Figure 2.

Newly synthesized histones H3 and H4 are targeted to lysosomes. (A) Scheme illustrating the experimental approach to evaluate the targeting of histones H3 and H4 to the lysosomal compartment by microscopy imaging. (B, C, D, G, H, I) Representative confocal microscopy images of HeLa cells expressing HaloTag-H3 (HT-H3) (B–D) and HaloTag-H4 (HT-H4) (G–I) and stained with HaloTag-TMR ligand (red), DAPI (blue) and immunostained against LAMP1 (green). (B, G) Images of HaloTag-TMR staining showing the distribution of HT-H3 (B) and HT-H4 (G) (red) in cells. (C, H) merge images of HaloTag-TMR staining (red), DAPI (blue) and LAMP1 (green) for H3 (C) and H4 (H). (D, I) Pseudocolored images showing the pixels that colocalize (yellow/white) or show exclusion (black) for the staining between HaloTag-TMR and LAMP1 in HeLa cells, according to ICA analysis, for H3 (D) and H4 (I). The area of nuclei corresponding to DAPI staining was subtracted from images of HaloTag-TMR (red) and LAMP1 (green) channels and for colocalization analysis.
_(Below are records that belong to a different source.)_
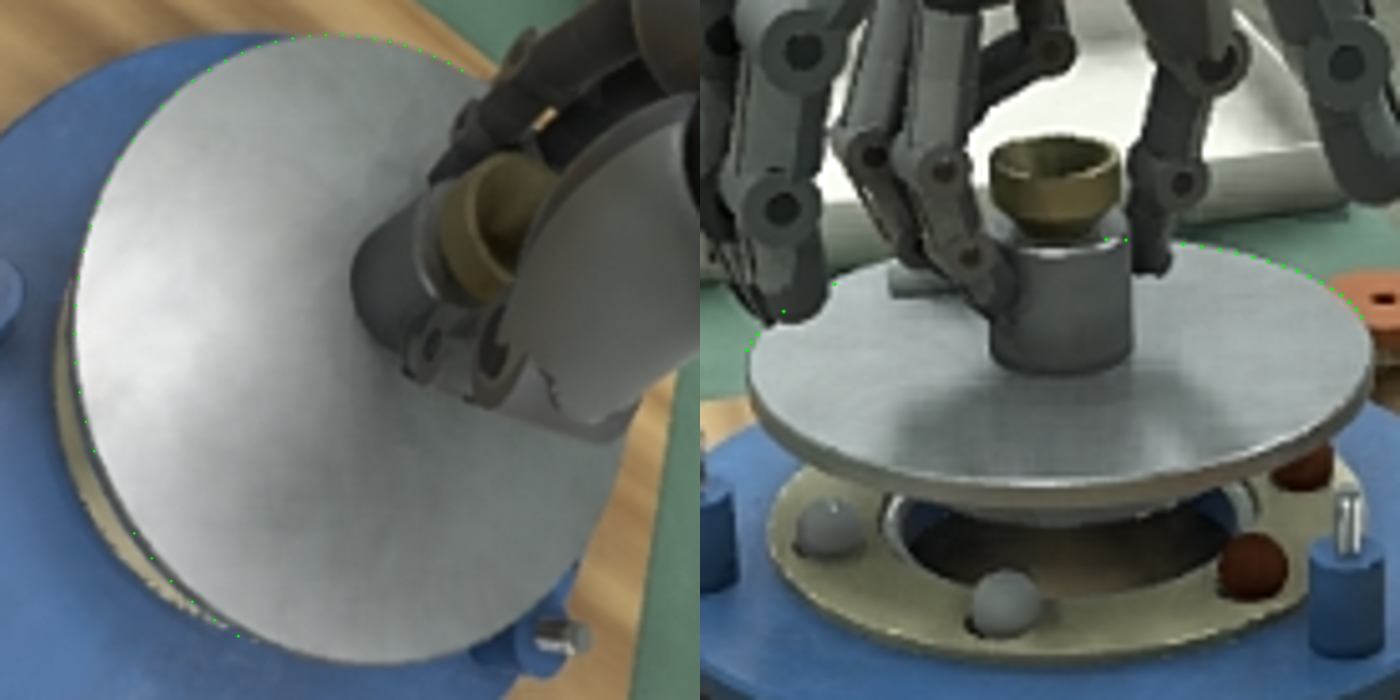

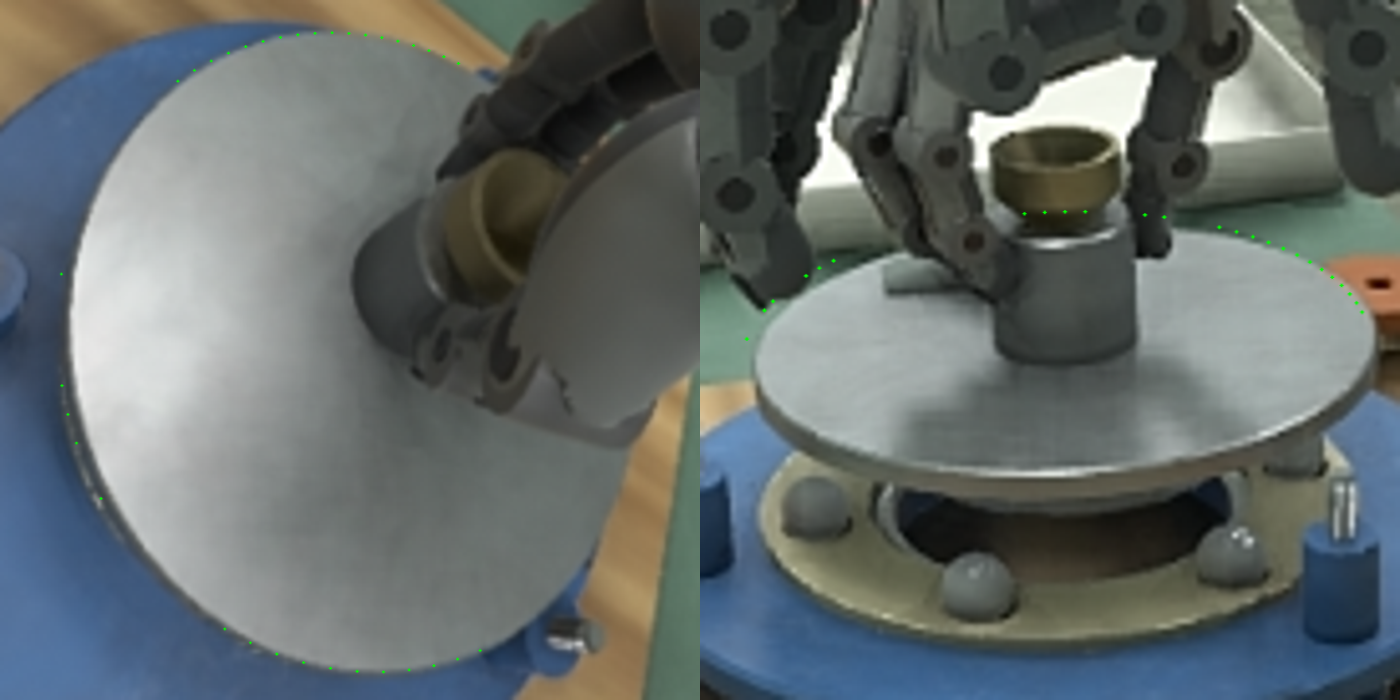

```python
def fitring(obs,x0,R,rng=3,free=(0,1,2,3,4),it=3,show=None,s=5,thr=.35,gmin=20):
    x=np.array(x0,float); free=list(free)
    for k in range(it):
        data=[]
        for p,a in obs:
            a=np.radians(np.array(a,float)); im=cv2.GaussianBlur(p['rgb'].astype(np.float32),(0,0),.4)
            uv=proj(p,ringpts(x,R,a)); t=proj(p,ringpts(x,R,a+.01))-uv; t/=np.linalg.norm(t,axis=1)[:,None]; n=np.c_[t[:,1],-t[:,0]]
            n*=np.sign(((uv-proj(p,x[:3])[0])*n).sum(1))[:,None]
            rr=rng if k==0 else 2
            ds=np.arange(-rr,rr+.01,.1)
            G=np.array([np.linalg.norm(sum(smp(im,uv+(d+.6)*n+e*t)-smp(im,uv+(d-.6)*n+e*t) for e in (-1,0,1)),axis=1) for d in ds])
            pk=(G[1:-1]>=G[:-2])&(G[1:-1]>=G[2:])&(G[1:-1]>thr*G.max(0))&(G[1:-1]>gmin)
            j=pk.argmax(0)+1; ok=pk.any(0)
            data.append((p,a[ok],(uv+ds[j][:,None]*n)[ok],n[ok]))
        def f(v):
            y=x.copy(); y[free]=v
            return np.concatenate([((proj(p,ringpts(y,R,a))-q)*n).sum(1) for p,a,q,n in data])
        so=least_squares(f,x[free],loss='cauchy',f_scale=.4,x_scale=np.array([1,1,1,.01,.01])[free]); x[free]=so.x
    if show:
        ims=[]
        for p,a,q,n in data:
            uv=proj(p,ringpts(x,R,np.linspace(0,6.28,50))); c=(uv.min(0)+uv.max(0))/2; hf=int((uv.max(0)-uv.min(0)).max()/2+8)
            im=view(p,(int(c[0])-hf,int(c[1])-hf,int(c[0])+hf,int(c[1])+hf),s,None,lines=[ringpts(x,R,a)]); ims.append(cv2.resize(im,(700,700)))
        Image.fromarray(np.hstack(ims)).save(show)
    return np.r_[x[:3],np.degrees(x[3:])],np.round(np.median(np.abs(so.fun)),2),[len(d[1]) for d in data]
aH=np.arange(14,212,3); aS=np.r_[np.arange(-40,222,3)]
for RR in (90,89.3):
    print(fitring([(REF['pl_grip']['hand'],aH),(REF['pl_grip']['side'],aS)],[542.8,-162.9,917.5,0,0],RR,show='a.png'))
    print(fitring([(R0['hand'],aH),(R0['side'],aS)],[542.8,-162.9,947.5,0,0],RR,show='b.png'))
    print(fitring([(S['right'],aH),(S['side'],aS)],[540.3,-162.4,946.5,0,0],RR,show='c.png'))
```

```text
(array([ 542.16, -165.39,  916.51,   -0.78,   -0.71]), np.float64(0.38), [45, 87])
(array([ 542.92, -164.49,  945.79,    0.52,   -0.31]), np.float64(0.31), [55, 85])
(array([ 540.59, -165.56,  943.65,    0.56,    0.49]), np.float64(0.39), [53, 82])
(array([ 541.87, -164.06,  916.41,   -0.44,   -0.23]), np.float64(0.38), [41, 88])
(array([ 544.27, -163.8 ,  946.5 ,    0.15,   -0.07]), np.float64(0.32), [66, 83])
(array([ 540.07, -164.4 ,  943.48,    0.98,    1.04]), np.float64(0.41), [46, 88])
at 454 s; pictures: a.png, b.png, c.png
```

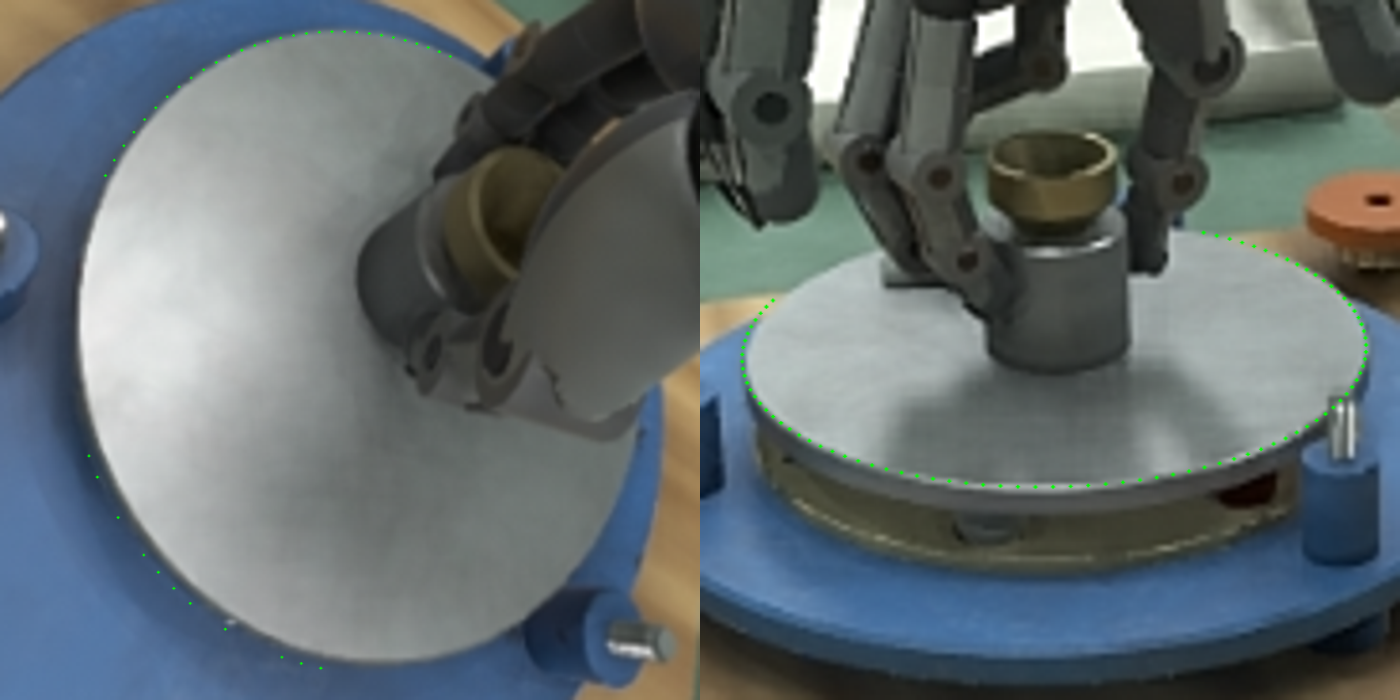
Scale bar = 10 μm. (E, F, J, K) Representative ICA graphs obtained from the intensity correlation analysis of cells expressing HT-H3 (E, F) and HT-H4 (J, K), and immunostained with LAMP1 24 h post-transfection, where the Y-axis corresponds to a scale for 8-bit images ranging from 0 to 256, and the X-axis corresponds the covariance of the mean intensity (PDM = product of the differences from the mean). (L) Intensity Correlation Quotient (ICQ) graph, as HT/LAMP1 signal of 27 (HT-H3) and 14 (HT-H4) cells for condition.